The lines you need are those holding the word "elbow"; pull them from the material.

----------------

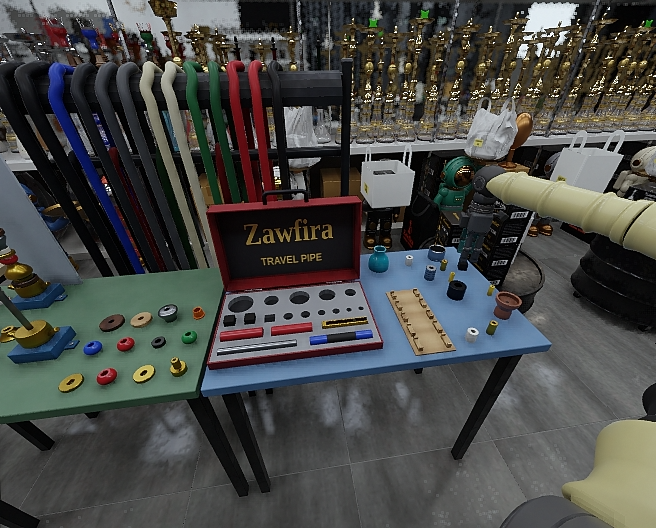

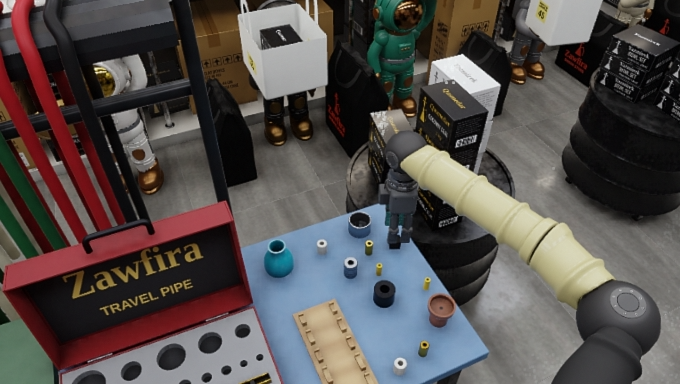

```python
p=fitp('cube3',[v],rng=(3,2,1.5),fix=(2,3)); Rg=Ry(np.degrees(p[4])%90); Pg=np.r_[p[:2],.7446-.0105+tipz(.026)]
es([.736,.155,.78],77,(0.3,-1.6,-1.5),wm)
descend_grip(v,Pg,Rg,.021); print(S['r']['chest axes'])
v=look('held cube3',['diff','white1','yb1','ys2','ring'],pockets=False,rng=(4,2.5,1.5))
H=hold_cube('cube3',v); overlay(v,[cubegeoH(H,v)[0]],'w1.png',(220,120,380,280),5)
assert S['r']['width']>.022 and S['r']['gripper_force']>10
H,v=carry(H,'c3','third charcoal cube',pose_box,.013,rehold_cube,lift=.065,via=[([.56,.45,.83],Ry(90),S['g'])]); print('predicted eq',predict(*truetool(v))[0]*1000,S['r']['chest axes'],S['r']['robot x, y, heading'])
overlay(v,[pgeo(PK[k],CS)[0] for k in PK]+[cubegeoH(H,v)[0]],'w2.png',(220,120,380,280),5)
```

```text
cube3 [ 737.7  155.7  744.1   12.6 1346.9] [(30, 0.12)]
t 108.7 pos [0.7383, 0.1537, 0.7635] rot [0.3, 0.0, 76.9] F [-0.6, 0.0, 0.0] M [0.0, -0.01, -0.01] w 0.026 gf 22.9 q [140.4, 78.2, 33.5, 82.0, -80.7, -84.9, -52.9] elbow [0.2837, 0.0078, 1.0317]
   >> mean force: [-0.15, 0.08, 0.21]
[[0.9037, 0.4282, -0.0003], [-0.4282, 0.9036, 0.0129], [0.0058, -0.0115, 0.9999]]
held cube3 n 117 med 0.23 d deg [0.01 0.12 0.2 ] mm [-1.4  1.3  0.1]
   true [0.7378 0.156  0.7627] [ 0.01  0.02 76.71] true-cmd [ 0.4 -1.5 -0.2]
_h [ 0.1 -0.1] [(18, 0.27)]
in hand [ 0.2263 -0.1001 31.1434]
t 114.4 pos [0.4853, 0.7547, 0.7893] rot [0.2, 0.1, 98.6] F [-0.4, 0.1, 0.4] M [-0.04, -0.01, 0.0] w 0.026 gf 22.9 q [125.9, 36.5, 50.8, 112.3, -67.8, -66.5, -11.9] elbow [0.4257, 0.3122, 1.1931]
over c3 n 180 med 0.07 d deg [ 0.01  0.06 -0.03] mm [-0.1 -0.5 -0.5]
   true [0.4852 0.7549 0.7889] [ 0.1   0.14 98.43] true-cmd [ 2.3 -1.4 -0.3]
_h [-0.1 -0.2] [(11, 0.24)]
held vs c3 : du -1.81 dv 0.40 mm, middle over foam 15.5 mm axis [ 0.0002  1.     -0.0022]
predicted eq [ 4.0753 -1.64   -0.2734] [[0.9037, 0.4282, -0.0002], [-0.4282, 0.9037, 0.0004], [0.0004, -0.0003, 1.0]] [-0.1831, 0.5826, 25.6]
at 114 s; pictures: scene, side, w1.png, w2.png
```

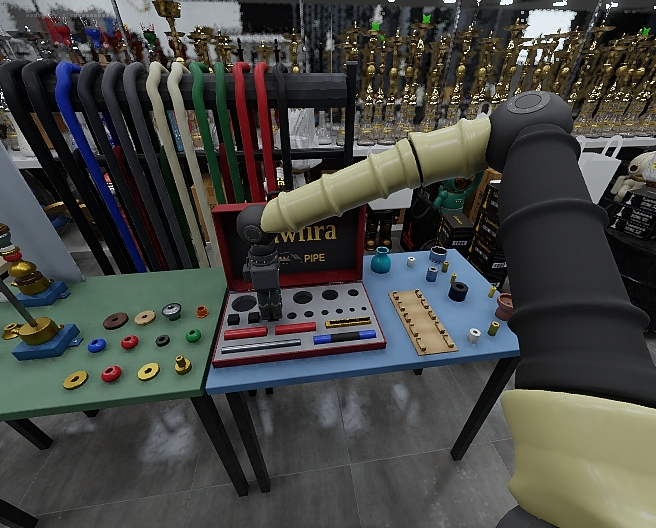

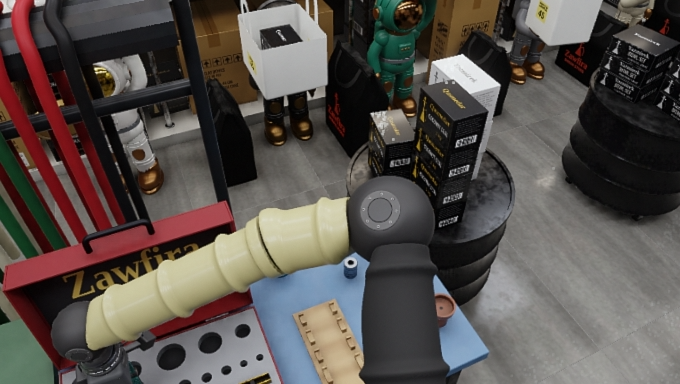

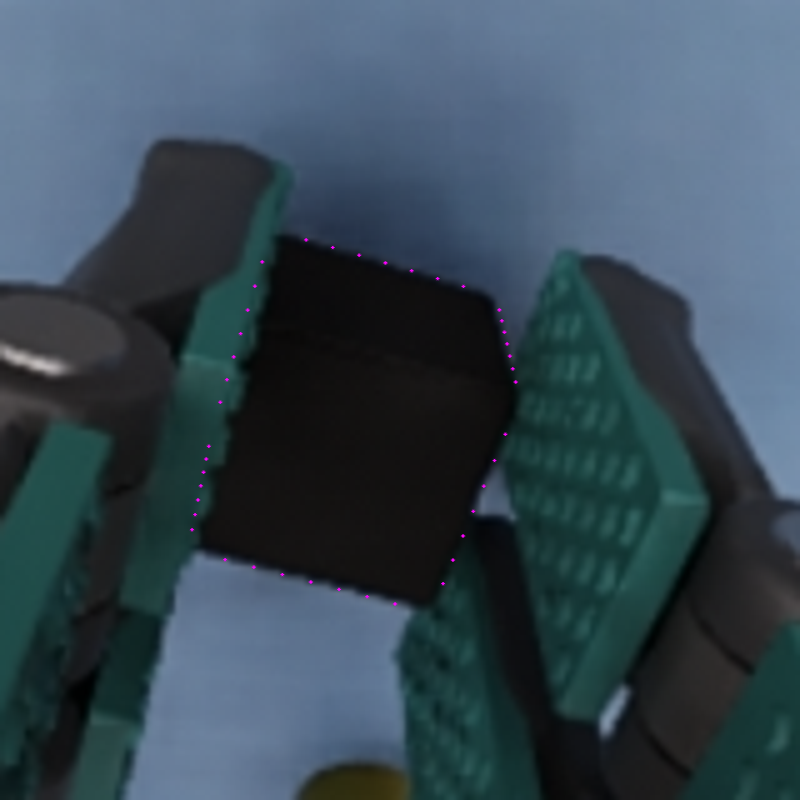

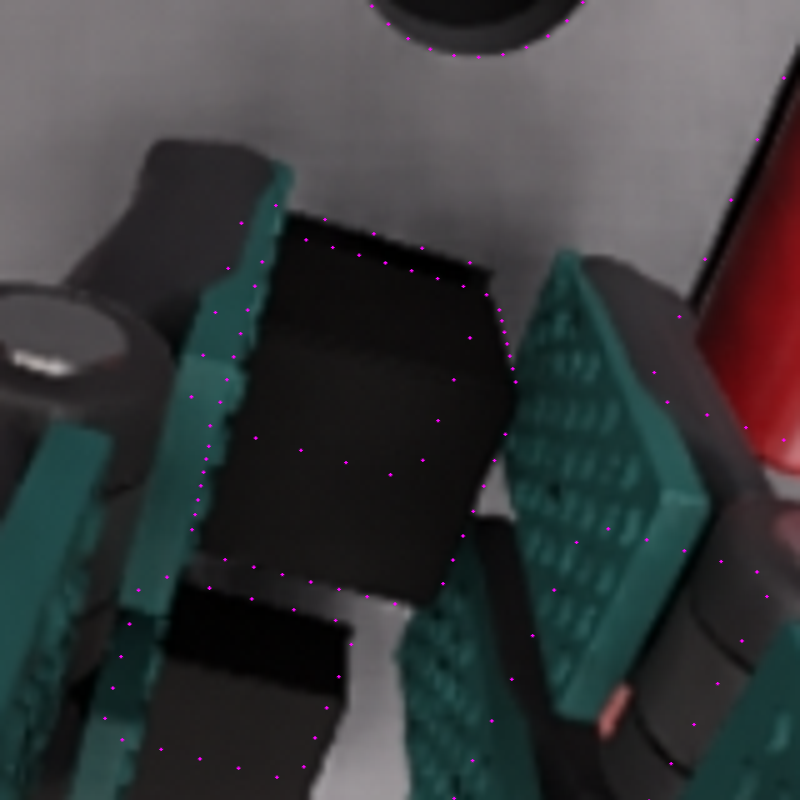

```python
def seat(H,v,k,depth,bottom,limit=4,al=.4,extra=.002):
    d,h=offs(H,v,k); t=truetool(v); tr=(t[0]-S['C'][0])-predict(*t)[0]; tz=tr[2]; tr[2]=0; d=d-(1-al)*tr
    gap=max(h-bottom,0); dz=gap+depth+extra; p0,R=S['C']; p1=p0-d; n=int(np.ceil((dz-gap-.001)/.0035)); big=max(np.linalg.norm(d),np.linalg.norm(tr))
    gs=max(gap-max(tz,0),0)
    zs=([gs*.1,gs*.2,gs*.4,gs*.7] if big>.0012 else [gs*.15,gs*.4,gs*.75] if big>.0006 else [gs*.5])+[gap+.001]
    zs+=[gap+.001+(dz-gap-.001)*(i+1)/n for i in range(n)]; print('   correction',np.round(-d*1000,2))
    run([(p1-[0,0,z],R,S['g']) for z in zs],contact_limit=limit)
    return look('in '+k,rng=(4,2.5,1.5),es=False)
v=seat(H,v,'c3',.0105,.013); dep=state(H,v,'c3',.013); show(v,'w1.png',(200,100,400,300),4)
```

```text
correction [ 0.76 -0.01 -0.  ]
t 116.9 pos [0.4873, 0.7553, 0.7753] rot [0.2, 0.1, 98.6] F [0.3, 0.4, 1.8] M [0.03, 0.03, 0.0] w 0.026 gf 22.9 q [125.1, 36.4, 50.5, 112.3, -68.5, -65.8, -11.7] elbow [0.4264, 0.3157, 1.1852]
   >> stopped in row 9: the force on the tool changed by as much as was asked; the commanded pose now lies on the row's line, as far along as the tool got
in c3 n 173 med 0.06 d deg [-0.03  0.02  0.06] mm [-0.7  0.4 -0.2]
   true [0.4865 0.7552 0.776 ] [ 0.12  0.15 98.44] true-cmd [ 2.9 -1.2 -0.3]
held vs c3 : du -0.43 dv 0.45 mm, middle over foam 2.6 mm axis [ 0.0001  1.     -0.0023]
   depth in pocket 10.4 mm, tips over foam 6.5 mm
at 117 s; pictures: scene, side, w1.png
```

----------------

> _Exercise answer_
t 108.7 pos [0.7383, 0.1537, 0.7635] rot [0.3, 0.0, 76.9] F [-0.6, 0.0, 0.0] M [0.0, -0.01, -0.01] w 0.026 gf 22.9 q [140.4, 78.2, 33.5, 82.0, -80.7, -84.9, -52.9] elbow [0.2837, 0.0078, 1.0317]
t 114.4 pos [0.4853, 0.7547, 0.7893] rot [0.2, 0.1, 98.6] F [-0.4, 0.1, 0.4] M [-0.04, -0.01, 0.0] w 0.026 gf 22.9 q [125.9, 36.5, 50.8, 112.3, -67.8, -66.5, -11.9] elbow [0.4257, 0.3122, 1.1931]
t 116.9 pos [0.4873, 0.7553, 0.7753] rot [0.2, 0.1, 98.6] F [0.3, 0.4, 1.8] M [0.03, 0.03, 0.0] w 0.026 gf 22.9 q [125.1, 36.4, 50.5, 112.3, -68.5, -65.8, -11.7] elbow [0.4264, 0.3157, 1.1852]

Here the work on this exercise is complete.